I'm starting out with numpy and was trying to figure out how its arrays work for column vectors. Defining the following:
x1 = np.array([3.0, 2.0, 1.0])
x2 = np.array([-2.0, 1.0, 0.0])
And calling
print("inner product x1/x2: ", np.inner(x1, x2))
Produces inner product x1/x2: -4.0
as expected - this made me think that numpy assumes an array of this form is a column vector and, as part of the inner function, tranposes one of them to give a scalar. However, I wrote some code to test this idea and it gave some results that I don't understand.
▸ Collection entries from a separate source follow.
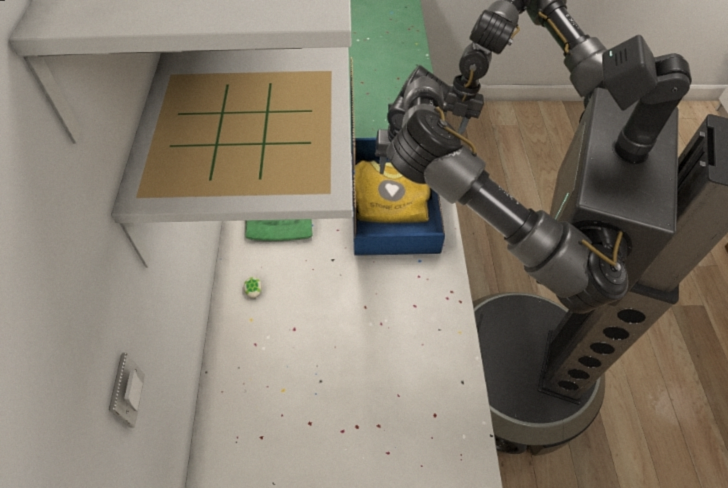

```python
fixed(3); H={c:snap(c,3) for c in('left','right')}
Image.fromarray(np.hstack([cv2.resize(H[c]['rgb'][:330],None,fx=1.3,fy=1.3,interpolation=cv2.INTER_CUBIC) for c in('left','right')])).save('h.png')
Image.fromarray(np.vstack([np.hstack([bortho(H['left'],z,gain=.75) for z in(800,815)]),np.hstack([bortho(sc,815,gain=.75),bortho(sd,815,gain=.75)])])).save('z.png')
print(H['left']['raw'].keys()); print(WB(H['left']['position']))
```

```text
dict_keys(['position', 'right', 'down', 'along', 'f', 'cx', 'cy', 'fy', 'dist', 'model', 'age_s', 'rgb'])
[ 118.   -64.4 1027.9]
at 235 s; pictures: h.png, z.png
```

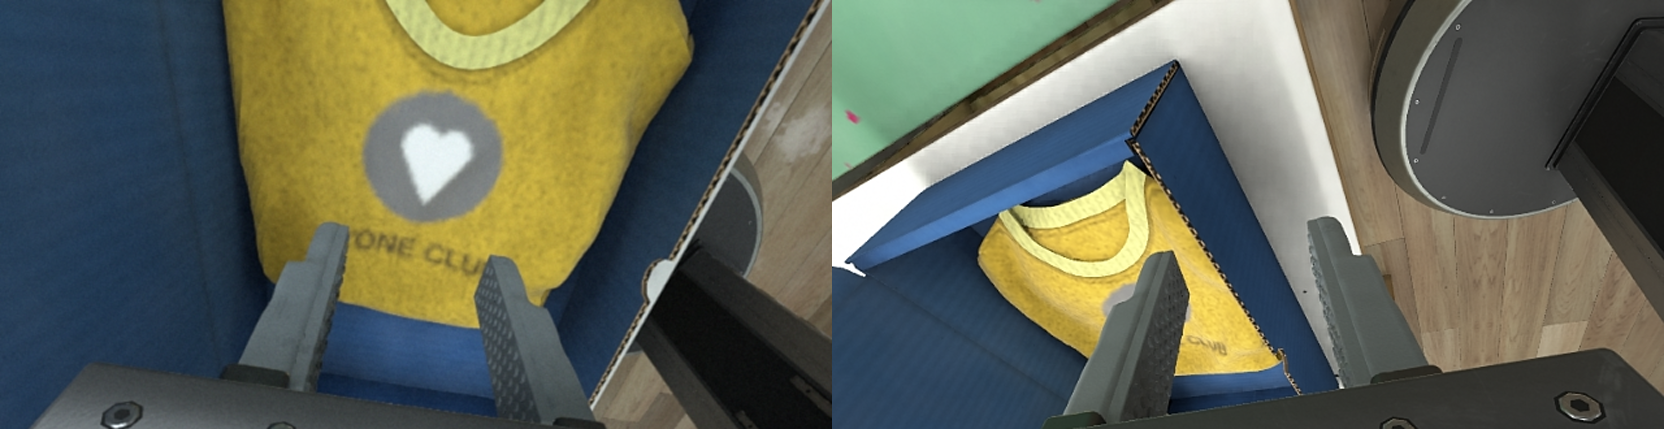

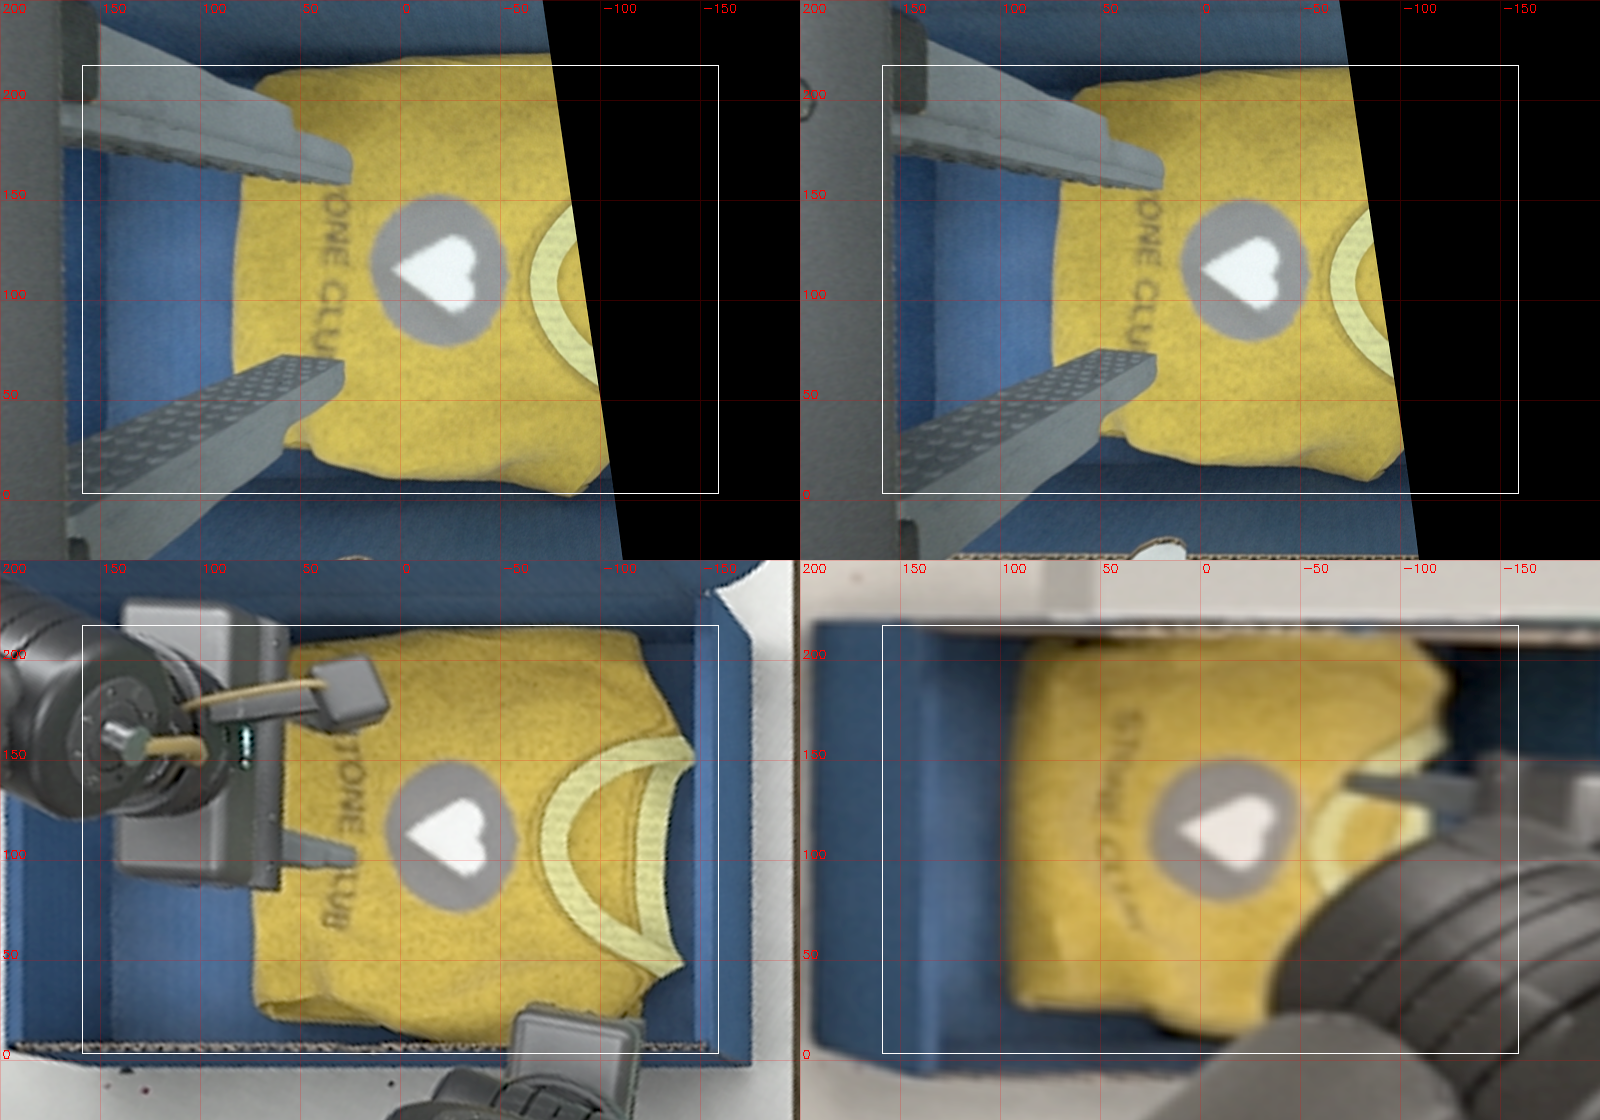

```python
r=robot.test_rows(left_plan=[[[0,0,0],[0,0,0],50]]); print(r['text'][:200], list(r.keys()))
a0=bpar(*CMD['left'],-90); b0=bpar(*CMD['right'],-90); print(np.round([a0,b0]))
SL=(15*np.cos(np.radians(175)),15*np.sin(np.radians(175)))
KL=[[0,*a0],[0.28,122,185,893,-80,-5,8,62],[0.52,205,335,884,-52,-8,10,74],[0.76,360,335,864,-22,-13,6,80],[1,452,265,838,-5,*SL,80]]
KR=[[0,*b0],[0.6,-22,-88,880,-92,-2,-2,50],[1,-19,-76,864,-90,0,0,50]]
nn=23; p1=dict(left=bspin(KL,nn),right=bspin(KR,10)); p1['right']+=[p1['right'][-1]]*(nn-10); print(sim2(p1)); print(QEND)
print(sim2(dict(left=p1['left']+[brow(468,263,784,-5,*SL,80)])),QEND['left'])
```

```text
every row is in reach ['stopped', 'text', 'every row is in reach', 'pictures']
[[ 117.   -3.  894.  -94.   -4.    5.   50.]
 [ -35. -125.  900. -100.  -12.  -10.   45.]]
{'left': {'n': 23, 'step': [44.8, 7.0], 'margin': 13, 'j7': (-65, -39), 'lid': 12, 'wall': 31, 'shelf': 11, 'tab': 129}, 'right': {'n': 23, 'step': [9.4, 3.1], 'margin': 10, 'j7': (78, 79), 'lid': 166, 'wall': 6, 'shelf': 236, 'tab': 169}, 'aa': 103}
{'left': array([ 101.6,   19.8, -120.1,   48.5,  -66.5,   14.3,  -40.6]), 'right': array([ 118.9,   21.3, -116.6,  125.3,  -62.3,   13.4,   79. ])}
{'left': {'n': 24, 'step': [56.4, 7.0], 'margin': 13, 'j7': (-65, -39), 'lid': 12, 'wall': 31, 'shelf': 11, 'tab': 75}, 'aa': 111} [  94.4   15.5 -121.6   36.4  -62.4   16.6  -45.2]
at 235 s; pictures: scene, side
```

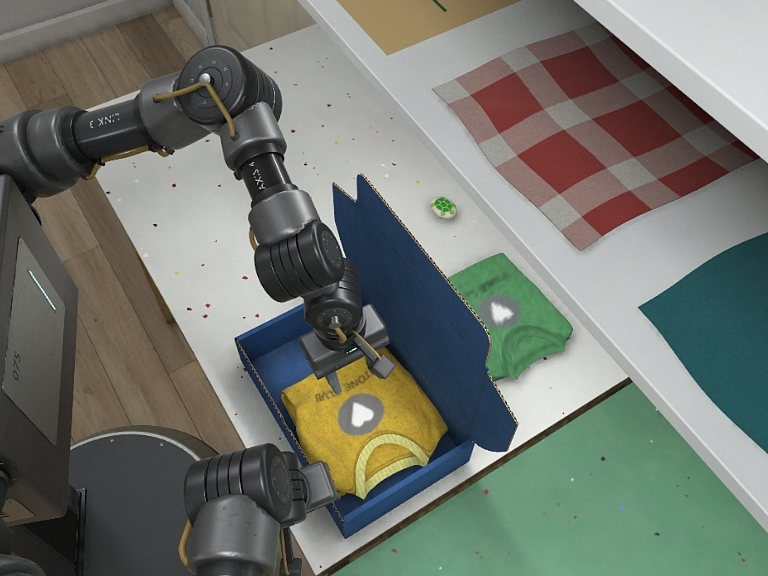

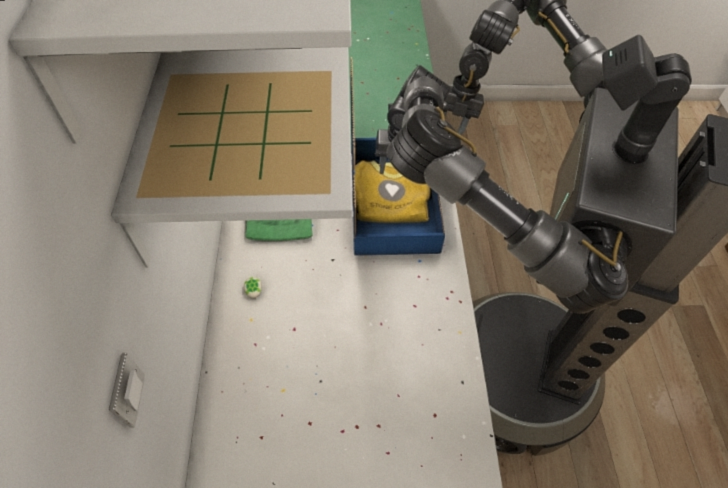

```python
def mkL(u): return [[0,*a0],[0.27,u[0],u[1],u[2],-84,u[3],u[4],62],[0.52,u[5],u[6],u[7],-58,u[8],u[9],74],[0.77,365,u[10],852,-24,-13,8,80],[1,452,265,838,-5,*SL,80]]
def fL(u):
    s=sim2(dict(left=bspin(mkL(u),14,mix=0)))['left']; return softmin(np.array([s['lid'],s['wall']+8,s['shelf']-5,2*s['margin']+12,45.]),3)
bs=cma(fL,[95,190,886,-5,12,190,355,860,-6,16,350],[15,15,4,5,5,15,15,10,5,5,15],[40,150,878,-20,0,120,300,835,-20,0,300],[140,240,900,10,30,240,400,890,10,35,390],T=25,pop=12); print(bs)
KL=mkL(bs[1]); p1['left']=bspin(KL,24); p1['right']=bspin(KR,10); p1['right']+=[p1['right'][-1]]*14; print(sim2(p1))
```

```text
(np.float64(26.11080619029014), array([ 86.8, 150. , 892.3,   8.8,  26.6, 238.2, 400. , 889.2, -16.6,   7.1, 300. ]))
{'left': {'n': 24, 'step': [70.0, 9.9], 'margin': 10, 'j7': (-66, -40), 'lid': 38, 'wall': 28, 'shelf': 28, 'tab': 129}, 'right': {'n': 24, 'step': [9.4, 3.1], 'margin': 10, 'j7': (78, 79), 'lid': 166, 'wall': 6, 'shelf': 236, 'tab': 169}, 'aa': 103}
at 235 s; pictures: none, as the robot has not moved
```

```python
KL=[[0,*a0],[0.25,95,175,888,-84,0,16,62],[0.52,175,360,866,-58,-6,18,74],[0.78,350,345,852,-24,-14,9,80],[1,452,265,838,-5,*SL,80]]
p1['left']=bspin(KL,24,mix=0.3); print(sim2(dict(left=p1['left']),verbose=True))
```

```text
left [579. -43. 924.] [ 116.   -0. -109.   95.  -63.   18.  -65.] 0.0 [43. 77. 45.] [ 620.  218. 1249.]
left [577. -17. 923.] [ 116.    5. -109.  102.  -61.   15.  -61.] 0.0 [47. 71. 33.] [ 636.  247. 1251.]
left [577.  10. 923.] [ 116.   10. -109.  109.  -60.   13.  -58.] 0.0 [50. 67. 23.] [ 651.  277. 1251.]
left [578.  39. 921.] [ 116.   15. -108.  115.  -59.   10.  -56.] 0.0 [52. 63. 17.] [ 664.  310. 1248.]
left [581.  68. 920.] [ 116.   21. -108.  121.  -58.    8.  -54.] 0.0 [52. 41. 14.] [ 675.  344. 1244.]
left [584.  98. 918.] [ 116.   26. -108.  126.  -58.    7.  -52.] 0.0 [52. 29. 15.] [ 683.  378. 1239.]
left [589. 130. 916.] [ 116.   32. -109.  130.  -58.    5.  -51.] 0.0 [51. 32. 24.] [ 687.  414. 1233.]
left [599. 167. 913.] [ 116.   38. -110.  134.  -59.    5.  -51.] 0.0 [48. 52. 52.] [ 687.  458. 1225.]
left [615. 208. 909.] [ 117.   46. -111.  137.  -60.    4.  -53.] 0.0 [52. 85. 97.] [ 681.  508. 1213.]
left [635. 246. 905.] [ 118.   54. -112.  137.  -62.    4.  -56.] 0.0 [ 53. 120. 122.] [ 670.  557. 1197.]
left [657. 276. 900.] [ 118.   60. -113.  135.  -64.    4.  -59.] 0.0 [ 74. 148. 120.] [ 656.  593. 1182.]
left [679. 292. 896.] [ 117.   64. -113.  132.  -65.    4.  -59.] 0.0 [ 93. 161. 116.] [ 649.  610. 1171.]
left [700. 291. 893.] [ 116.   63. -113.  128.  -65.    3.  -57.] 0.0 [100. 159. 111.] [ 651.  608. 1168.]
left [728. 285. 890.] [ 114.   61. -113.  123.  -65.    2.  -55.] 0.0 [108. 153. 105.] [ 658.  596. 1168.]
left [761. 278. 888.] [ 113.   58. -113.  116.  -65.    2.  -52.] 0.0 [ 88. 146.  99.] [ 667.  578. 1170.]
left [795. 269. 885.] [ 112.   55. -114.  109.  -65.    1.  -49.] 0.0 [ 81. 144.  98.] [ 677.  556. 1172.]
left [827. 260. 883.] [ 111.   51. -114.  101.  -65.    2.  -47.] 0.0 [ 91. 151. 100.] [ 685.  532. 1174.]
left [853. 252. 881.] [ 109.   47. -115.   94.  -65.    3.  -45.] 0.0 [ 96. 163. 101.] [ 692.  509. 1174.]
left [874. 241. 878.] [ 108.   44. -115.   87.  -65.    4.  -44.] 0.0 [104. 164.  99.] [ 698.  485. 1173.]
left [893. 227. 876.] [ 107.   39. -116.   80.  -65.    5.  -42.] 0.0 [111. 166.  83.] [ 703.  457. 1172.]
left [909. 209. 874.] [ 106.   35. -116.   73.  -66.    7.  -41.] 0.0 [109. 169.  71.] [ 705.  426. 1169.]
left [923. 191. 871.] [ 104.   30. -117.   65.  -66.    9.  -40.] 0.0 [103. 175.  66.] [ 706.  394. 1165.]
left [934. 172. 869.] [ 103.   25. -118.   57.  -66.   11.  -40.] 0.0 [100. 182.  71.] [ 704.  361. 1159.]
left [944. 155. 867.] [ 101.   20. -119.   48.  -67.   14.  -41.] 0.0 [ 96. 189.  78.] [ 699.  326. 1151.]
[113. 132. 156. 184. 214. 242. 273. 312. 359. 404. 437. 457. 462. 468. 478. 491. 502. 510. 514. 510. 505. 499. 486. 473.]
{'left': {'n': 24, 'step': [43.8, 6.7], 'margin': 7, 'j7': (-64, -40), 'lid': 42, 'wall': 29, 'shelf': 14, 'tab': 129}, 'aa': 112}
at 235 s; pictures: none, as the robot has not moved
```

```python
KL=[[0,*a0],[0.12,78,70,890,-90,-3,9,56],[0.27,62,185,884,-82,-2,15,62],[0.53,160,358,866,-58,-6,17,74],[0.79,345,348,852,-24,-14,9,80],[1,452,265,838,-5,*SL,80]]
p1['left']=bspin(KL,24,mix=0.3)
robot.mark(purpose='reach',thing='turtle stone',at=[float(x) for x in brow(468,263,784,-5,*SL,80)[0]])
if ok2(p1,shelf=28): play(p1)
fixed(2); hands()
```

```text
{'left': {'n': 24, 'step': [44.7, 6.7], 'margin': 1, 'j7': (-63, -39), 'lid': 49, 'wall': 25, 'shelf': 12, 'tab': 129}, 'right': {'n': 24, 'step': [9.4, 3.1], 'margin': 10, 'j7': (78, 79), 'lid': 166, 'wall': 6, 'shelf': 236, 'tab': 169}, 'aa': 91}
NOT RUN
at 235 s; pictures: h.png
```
After doing some googling about how to specify that an array is a column vector using .T
I defined the following:
x = np.array([1, 0]).T
xT = np.array([1, 0])
Where I intended for x to be a column vector and xT to be a row vector. However, calling the following:
print(x)
print(x.shape)
print(xT)
print(xT.shape)
Produces this:
[1 0]
(2,)
[1 0]
(2,)
Which suggests the two arrays have the same dimensions, despite one being the transpose of the other. Furthermore, calling both np.inner(x,x)
and np.inner(x,xT)
produces the same result. Am I misunderstanding the .T
function, or perhaps some fundamental feature of numpy/linear algebra? I don't feel like x & xT should be the same vector.
Finally, the reason I initially used .T
was because trying to define a column vector as x = np.array([[1], [0]])
and calling print(np.inner(x, x))
produced the following as the inner product:
[[1 0]
[0 0]]
Which is the output you'd expect to see for the outer product. Am I misusing this way of defining a column vector?